New military arrivals triggered faster Springs area economic growth in 2008
The arrival of additional troops at Fort Carson in recent years paid off in a big way last year as the Colorado Springs area economy grew during 2008 at the fastest rate in three years, even after adjustment for inflation, according to a new report.
The area’s economic output grew by 5 percent from the previous year to $24.1 billion, according to figures released Thursday by the U.S. Bureau of Economic Analysis. The growth rate is the fastest since 2005 and faster than either the state or national averages. Economic output is the value of goods and services generated in the local economy and is calculated by the bureau for all 50 states and each of the nation’s 366 metropolitan areas.
The increased output shows the area’s economy headed in the opposite direction as nearly every other indicator, including unemployment, payroll job losses, city sales tax collections, housing construction and sales and new vehicle registrations.
After inflation, the area’s economic output grew last year by 3.2 percent, or nearly triple the rate of each of the previous two years, the bureau said. That compares with statewide output growth of 2.9 percent and nationwide growth of 0.7 percent, both after adjustments for inflation. When calculated on a per-person basis, the area’s inflation-adjusted output was up 1.6 percent, or more than twice the nationwide increase and seven times the increase in the statewide average.
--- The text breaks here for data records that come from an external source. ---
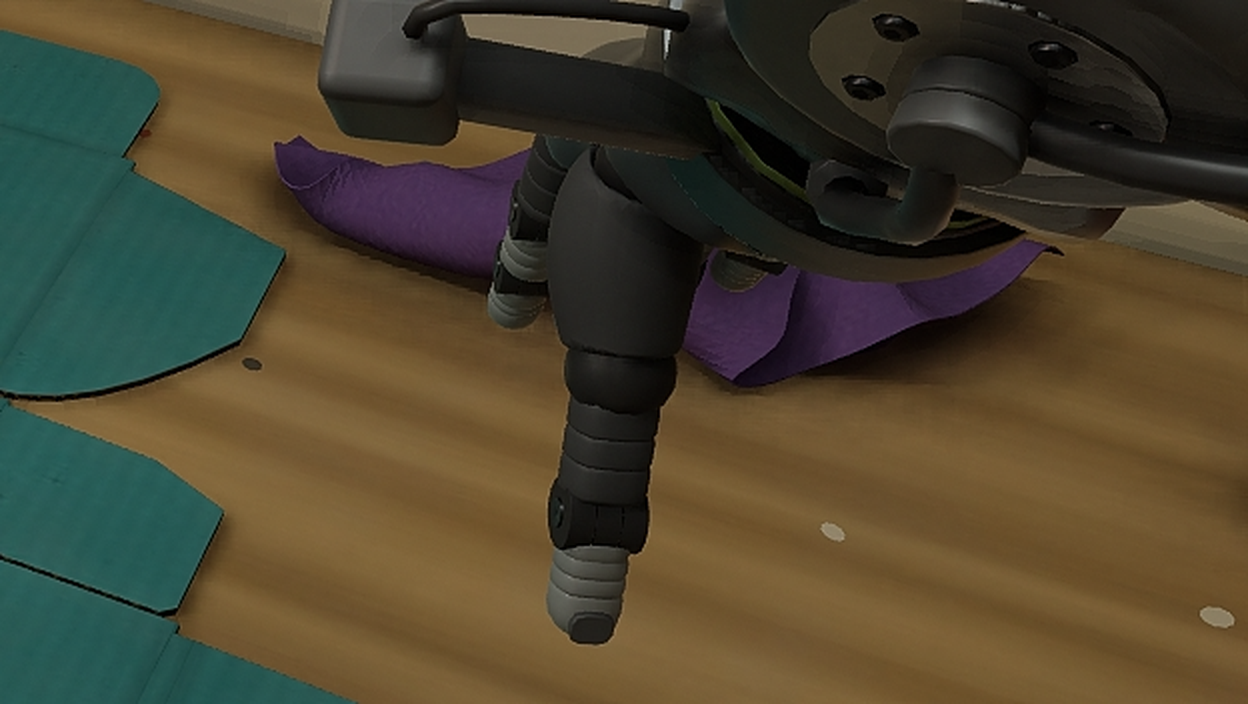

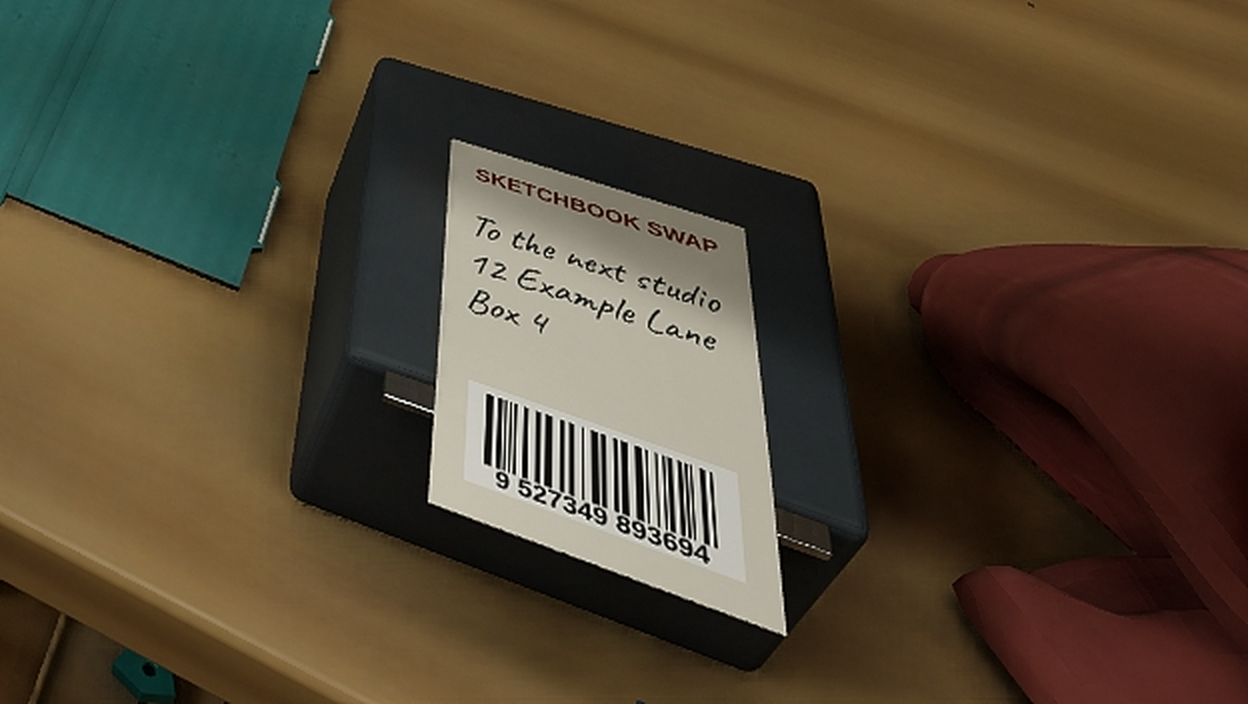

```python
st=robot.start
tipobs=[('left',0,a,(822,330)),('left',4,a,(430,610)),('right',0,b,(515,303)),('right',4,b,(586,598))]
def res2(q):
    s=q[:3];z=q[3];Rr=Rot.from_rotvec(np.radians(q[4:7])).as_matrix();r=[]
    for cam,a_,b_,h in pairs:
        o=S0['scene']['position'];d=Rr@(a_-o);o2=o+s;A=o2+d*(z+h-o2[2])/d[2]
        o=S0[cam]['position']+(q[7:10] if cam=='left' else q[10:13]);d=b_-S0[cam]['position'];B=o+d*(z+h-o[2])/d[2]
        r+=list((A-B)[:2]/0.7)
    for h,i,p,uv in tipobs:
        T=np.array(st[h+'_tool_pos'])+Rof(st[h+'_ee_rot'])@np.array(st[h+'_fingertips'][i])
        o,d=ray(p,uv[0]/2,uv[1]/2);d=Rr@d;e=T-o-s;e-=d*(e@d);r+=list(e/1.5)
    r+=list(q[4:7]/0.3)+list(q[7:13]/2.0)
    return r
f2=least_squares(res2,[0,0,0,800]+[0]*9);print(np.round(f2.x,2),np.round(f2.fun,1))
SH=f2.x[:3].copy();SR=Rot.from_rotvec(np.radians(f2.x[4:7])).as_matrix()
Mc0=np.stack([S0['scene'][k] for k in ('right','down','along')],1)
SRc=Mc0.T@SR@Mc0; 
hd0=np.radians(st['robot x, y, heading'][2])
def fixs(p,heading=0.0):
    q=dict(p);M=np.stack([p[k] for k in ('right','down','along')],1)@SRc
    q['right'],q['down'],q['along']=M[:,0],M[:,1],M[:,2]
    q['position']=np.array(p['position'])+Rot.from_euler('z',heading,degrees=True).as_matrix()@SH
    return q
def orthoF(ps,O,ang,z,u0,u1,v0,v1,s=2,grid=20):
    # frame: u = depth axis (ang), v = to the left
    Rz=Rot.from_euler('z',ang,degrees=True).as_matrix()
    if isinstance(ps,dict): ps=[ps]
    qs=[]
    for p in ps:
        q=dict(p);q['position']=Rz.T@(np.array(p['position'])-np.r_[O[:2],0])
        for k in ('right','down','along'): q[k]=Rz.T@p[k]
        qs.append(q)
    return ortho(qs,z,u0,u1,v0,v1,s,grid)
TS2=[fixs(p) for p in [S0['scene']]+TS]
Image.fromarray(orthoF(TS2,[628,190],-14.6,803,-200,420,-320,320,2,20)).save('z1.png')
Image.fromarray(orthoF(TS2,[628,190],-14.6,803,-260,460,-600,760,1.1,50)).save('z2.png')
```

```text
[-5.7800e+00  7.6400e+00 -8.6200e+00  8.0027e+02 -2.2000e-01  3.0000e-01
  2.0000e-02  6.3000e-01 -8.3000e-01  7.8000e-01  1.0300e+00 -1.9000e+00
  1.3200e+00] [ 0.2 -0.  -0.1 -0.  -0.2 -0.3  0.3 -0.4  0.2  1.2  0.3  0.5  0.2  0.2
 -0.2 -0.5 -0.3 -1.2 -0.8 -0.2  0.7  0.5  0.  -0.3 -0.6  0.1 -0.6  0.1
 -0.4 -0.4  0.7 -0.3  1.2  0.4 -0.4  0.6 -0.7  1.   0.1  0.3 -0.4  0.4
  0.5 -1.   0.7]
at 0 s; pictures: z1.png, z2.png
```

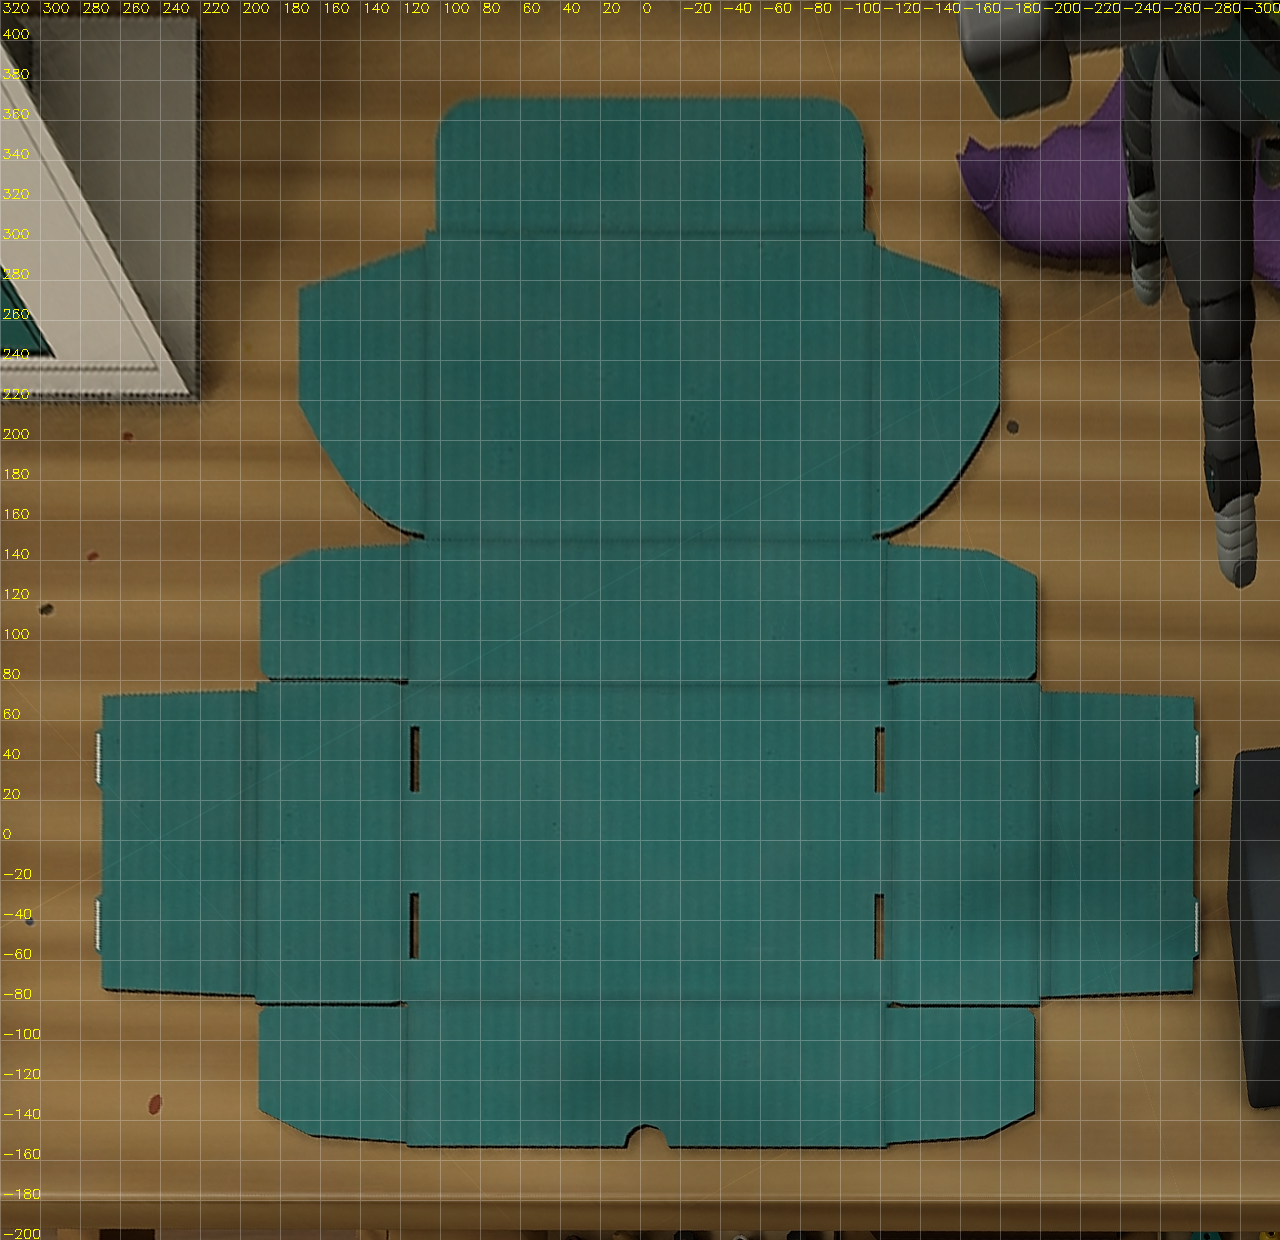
The Bureau of Economic Analysis calculates the output data, which it calls gross domestic product, primarily from income statistics compiled by the U.S. Bureau of Labor Statistics. Data for 2009 and 2010 will be released in February 2011.
Gains in the Springs in output from professional and business services, a broad sector that includes military contractors, and government accounted for most of the output increases, growing by 13.2 percent and 4.7 percent, respectively. The bureau did not report output numbers for the area’s construction and manufacturing industries because it contained confidential information about individual companies, but output likely dropped in both sectors.
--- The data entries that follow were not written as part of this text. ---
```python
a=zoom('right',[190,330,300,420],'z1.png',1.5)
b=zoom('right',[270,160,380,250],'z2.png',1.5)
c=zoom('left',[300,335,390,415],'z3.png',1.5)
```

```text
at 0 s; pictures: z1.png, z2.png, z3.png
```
Fred Crowley, senior economist for the Southern Colorado Economic Forum, attributed most of the growth to troops moving to Fort Carson as part of a major expansion of the post in the past five years that has nearly doubled the amount of personnel stationed there. He said more gains are likely this year, reflecting the arrival of more than 6,000 troops as another brigade and headquarters unit moved to the mountain post from Food Hood in Texas.
Dave Bamberger of Bamberger & Associates, a local economic research and consulting firm, said he was skeptical of the increased economic output numbers for the Springs because they are headed in the opposite direction from other economic indicators.
“It seems like this is reflecting increased productivity, and that is good news but it doesn’t outweigh all of the bad news on the job front,” Bamberger said.
The Springs was 86th among the nation’s metropolitan areas in economic output, but 48th in inflation-adjusted growth. Grand Junction had the nation’s fastest-growing economy at 12.3 percent, largely as a result of oil and gas drilling. Five of Colorado’s seven metropolitan areas ranked in the top 50 in inflation-adjusted growth, including Fort Collins at 4.2 percent, Pueblo at 3.6 percent, Boulder at 3.2 percent and Denver at 2 percent.